The EPRC found that COVID-19 pandemic and subsequent lockdown has reduced business activity by more than 50 percentage points. This means all businesses surveyed were performing below potential. Businesses in agriculture experienced the largest decline in business activity with 76% of the firms reporting severe decline and 12% reporting moderate decline.

The EPRC says COVID-19 containment measures such as transport restrictions, quarantine, social distancing and ban on weekly markets have hindered farmers’ access to input and output markets.

Micro and small businesses reported experiencing a larger decline in businesses activity compared to medium and large firms.

“This is not surprising since most of the micro and small businesses halted operation due to inability to implement Standard Operating Procedures (SOPs) such as the provision of on-site accommodation for employees,” the report says.

In addition, employees of SMEs use public transport—which was banned on March 25, just days after the first case of COVID-19 was registered in Uganda.
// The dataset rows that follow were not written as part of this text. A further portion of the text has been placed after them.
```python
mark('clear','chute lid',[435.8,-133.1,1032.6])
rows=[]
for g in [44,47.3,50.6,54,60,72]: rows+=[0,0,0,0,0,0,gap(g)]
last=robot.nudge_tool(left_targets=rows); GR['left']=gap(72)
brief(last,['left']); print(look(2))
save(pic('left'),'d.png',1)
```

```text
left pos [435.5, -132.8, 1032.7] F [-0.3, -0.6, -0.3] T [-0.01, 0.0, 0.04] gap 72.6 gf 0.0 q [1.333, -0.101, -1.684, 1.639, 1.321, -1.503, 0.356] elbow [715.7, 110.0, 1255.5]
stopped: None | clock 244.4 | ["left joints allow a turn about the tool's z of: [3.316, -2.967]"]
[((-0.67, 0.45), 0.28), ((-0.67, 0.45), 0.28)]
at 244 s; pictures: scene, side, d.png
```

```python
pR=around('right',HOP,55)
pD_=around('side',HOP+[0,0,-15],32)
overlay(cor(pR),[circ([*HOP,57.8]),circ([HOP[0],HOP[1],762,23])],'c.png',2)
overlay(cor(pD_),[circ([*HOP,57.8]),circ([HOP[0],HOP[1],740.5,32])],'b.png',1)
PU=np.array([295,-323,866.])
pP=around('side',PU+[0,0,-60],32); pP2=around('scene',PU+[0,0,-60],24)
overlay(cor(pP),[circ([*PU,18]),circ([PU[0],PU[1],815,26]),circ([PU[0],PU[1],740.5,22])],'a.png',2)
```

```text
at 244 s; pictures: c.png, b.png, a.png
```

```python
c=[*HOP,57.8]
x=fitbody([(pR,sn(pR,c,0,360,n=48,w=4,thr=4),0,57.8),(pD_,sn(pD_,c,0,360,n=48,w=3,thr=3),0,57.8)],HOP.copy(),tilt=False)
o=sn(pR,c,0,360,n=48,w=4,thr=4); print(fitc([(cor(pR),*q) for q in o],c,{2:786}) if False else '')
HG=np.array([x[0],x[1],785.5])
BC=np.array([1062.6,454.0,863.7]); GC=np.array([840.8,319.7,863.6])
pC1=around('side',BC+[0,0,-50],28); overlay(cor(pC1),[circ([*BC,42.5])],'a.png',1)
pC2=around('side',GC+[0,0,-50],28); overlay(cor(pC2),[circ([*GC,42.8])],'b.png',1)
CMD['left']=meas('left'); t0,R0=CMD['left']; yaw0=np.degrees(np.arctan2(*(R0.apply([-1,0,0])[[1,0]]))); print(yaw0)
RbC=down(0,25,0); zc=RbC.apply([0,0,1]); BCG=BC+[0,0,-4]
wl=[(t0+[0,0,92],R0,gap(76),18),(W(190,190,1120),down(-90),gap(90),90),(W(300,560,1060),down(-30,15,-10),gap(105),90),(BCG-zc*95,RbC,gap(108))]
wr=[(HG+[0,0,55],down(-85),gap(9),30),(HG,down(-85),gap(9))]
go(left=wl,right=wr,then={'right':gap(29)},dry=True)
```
Access to raw materials/input

COVID-19 pandemic has severely affected access to inputs used by micro and small businesses particularly in manufacturing and service sectors. Whereas majority of the small, medium, and large businesses reported moderate reduction in access to inputs, the highest percentage of micro business (38%) reported no access to inputs at all, while 36% reported severe decline. Similarly, 49% of the small businesses reported severe reduction or no access to inputs at all.

Regarding sectors, a high percentage of businesses in the manufacturing sector reportedly experienced severe reduction (26%) or no access at all (24%) compared to other sectors. This could be attributed to disruption in supply chains due to factory closures in China and other main suppliers of intermediate inputs for many manufacturers in Uganda.

Prices paid for raw materials

Overall, 55% of the businesses reported to have experienced moderate increase in the price of inputs although inputs for businesses in agricultural sector have become relatively cheaper. Its notable that majority of the businesses in agriculture (43%) reported having experienced a decline in the price of input during the period. This could have been as a result of a fall in demand, which coincided with a buildup of inventory.

On the other hand, inputs of manufacturing businesses have become relatively expensive largely due to disruption in the global supply chains, owing to closure of factories abroad.

Additional operating expenses

COVID-19 containment measures such as hand sanitizer, soap, hand washing facilities, and social distancing have resulted in a slight increase in operating expenses for businesses. Overall, nine out of ten businesses have reportedly experienced increase in operating expenses due to preventive measures instituted by government to curb the spread of the virus. However, majority of them (62%) reported an increase of less than 25%. Only 38% of the businesses reported an increase in operating costs of more than 25%.